Who Is Dr. Aniko “Ano” Loud?
Dr. Aniko “Ano” Loud, DMD, is a bioesthetic dentist and founder of Whole Health Dentistry in Phoenix. She specializes in restoring proper jaw function, airway health, and bite mechanics by integrating bioesthetic dentistry, oral–systemic medicine, myofunctional therapy, and holistic diagnostics. Her work focuses on treating the root causes of dental dysfunction rather than just cosmetic symptoms.
What's WRONG With Modern Dentistry…
Most people think dentistry is about cavities, cleanings, and cosmetics. But in this conversation, Ben Greenfield sits down with Dr. Aniko “Ano” Loud, along with her clinical team, to unpack a far more radical idea:
Your mouth is a structural, neurological, and metabolic control center — and modern dentistry often ignores it.
What follows is a reframing of oral health that links jaw position to posture, tongue function to nervous system balance, and chewing to digestion, sleep, and inflammation.
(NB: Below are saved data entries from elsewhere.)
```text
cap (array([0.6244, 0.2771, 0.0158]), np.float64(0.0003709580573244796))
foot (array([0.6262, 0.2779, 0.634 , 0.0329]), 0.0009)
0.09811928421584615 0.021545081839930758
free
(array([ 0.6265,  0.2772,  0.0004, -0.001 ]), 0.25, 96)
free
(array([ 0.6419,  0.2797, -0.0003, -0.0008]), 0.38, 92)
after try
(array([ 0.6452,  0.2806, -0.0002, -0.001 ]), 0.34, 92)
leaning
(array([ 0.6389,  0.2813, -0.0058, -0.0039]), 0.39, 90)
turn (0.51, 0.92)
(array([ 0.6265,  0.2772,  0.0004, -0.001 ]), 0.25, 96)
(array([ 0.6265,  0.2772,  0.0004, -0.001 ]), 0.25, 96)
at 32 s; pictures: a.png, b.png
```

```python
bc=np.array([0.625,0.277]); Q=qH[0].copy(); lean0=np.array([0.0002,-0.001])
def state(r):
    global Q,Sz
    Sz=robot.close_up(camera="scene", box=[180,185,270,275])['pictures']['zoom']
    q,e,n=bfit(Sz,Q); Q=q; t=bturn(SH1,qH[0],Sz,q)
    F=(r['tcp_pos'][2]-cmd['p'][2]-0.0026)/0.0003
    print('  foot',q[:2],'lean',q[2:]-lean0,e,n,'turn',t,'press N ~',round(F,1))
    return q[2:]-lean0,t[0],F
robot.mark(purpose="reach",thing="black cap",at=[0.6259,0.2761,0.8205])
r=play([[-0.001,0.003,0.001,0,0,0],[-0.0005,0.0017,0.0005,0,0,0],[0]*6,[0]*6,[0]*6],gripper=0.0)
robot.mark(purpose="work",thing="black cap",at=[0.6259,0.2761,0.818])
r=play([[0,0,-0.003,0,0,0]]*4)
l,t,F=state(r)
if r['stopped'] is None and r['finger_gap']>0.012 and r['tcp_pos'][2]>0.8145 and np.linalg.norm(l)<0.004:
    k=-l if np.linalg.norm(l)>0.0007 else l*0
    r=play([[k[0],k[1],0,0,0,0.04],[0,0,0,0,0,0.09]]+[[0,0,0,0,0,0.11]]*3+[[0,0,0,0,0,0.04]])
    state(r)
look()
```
The Big Idea Most People Miss
Modern dentistry focuses on teeth.
Bioesthetic dentistry focuses on function.
Instead of just fixing what’s broken, bioesthetic dentistry asks:
Are your jaw joints balanced?
Are your muscles stable?
Is your bite aligned with your nervous system?
Can your tongue and airway do their jobs?
Only after those are restored does aesthetics come last.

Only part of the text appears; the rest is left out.